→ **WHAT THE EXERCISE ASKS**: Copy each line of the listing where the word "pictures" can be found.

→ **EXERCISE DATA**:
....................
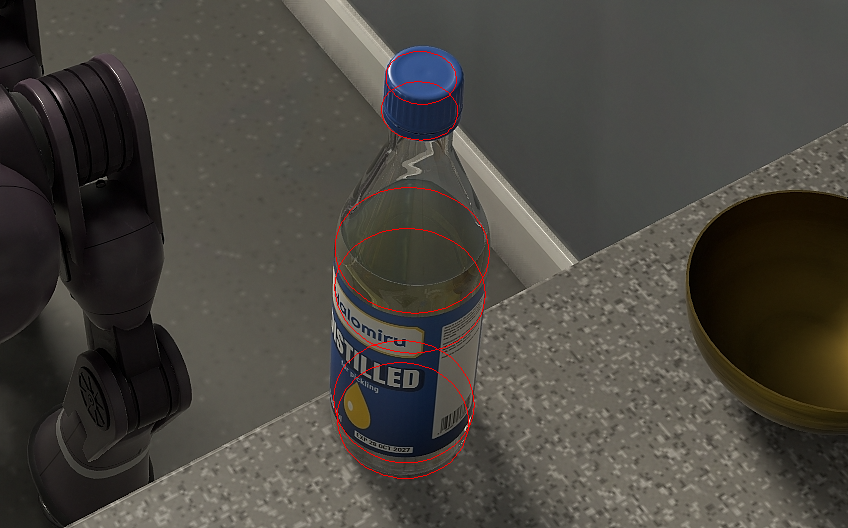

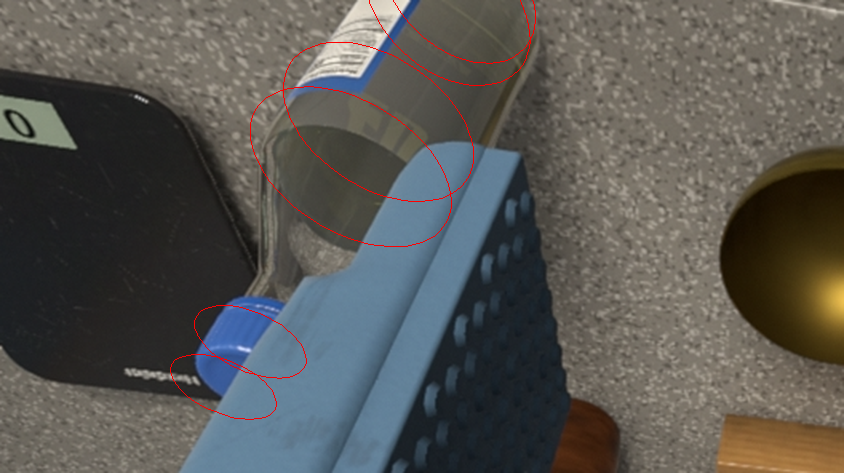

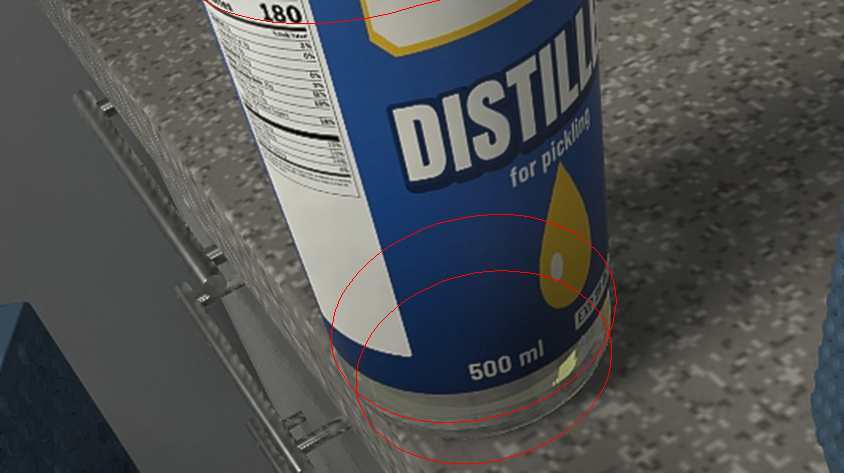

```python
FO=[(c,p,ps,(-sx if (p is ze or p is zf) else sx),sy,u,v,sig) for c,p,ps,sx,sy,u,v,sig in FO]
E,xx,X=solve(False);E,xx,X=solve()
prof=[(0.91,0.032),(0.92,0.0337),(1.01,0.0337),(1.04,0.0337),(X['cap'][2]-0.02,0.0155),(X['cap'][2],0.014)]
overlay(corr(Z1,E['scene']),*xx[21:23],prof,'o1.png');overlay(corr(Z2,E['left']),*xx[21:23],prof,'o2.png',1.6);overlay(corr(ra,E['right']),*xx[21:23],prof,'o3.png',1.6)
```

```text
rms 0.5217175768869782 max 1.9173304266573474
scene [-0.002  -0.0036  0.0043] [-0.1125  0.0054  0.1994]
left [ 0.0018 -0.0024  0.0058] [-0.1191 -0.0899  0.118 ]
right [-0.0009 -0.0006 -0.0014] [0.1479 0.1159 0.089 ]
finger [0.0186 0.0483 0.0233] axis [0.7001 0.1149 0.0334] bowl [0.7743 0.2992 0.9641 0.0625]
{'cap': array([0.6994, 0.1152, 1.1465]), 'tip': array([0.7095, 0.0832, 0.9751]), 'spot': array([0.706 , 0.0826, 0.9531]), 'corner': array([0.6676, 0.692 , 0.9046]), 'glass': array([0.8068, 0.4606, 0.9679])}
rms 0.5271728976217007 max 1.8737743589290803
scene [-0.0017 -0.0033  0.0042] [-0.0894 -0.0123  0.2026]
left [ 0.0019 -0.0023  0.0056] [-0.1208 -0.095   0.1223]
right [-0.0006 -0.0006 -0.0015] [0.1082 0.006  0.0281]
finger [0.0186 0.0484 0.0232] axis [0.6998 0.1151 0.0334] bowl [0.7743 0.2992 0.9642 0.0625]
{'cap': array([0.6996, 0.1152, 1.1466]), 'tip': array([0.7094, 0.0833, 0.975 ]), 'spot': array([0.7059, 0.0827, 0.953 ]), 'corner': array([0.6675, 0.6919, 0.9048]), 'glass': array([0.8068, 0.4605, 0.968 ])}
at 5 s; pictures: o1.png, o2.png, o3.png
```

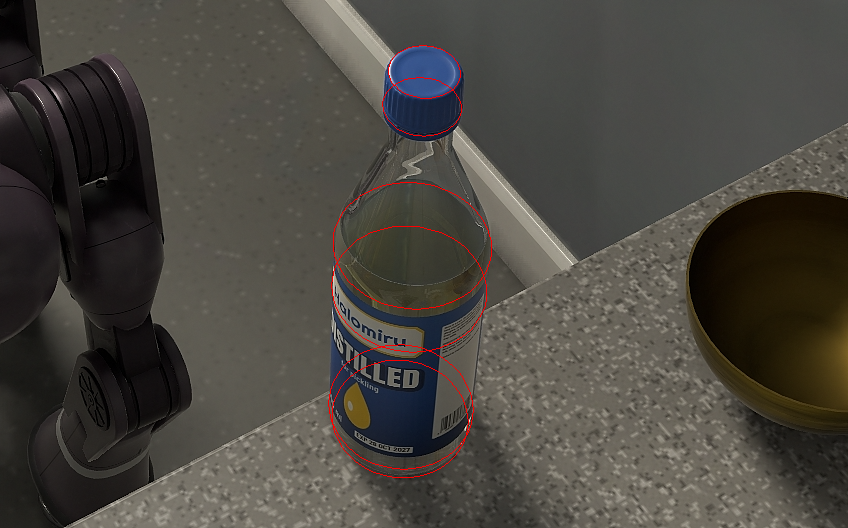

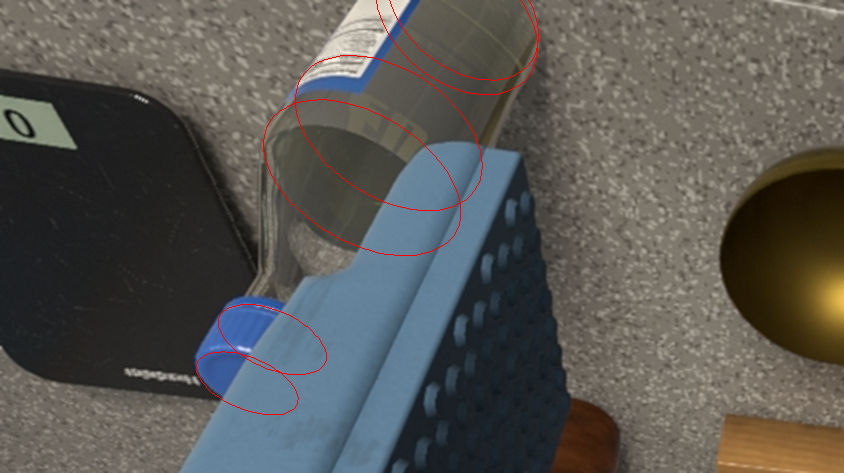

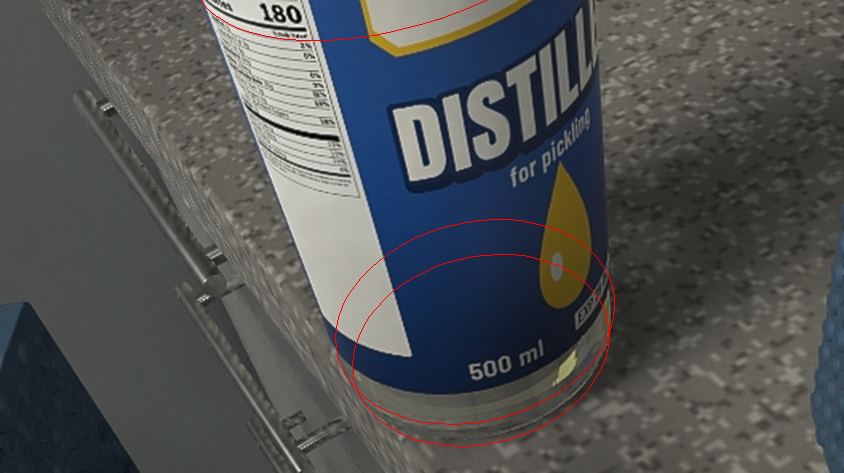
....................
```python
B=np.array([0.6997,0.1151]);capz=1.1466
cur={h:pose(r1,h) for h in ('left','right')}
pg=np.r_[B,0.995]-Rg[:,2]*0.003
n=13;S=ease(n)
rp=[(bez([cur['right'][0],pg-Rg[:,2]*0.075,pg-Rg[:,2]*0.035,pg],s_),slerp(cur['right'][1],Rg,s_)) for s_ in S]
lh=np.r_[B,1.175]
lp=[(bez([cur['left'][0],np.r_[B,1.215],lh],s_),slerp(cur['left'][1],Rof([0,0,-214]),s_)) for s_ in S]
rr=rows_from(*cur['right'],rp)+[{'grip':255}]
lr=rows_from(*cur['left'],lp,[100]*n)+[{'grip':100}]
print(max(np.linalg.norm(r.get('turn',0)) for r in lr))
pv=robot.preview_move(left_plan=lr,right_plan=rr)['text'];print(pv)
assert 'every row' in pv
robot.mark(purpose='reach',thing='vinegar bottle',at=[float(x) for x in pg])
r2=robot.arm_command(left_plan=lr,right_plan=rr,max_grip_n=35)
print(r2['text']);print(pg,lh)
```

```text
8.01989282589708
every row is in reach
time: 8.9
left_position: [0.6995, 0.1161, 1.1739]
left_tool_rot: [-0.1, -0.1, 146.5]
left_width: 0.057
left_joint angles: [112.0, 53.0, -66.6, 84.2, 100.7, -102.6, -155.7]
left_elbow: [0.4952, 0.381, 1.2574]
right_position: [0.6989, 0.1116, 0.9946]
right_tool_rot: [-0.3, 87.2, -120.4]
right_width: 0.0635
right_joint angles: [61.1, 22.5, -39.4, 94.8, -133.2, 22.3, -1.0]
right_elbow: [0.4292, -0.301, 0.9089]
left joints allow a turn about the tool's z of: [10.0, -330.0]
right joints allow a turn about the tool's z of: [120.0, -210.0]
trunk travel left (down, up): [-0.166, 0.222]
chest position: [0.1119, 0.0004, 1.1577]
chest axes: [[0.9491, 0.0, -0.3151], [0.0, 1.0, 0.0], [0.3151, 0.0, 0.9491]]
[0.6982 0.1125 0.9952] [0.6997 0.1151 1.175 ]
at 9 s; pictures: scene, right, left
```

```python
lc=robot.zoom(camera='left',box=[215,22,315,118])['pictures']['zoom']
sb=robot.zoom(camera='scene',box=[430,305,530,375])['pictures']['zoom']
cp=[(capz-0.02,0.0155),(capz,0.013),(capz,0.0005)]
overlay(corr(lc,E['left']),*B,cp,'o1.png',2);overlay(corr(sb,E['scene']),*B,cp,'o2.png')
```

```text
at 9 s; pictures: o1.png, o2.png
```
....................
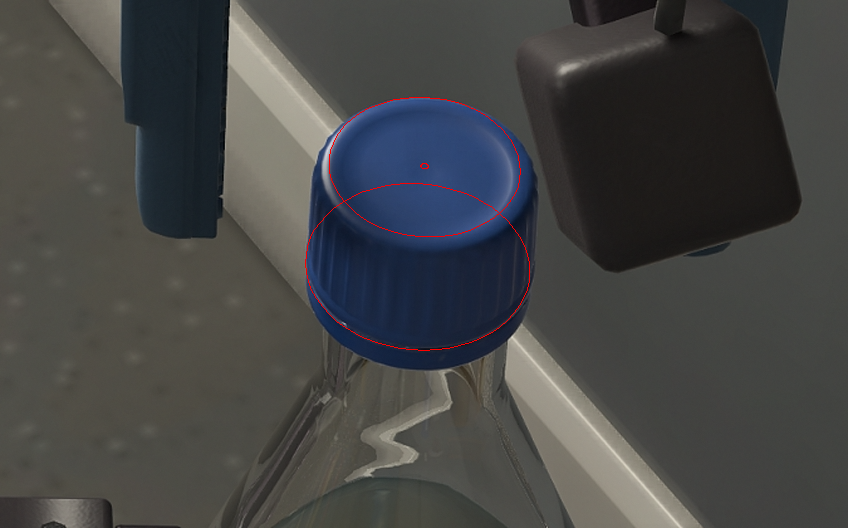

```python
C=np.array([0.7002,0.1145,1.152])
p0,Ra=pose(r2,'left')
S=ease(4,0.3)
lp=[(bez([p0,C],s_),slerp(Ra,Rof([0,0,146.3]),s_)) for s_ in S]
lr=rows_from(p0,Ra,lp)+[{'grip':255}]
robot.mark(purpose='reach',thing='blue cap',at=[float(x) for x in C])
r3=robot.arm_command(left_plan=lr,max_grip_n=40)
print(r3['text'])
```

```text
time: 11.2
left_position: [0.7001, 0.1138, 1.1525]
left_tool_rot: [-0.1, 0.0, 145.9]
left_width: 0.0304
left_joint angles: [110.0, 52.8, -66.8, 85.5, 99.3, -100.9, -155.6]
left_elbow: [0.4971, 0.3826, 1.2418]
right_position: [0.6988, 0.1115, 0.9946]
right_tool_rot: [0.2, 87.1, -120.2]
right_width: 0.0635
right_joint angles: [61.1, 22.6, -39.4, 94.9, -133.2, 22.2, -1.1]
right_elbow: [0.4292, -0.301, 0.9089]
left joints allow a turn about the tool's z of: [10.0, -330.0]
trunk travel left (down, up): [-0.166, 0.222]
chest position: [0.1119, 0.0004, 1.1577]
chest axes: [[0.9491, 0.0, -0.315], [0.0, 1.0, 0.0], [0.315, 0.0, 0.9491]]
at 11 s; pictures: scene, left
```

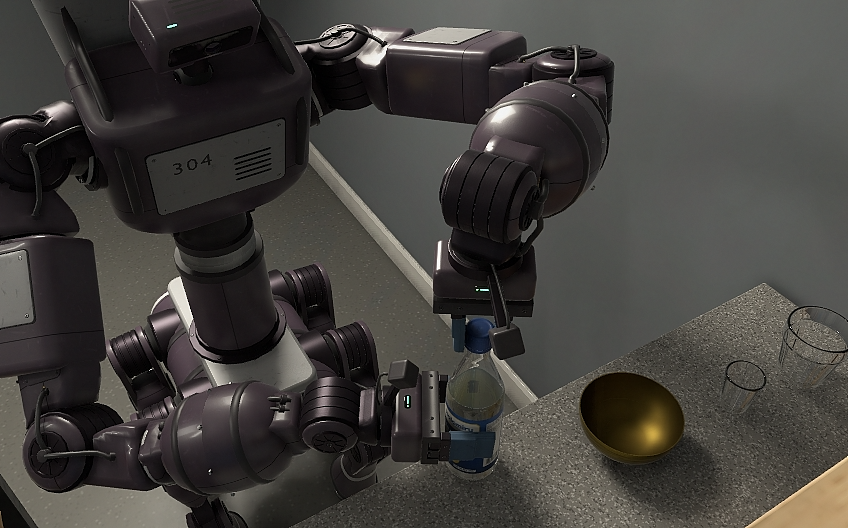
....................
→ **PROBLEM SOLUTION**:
at 5 s; pictures: o1.png, o2.png, o3.png
at 9 s; pictures: scene, right, left
lc=robot.zoom(camera='left',box=[215,22,315,118])['pictures']['zoom']
sb=robot.zoom(camera='scene',box=[430,305,530,375])['pictures']['zoom']
at 9 s; pictures: o1.png, o2.png
at 11 s; pictures: scene, left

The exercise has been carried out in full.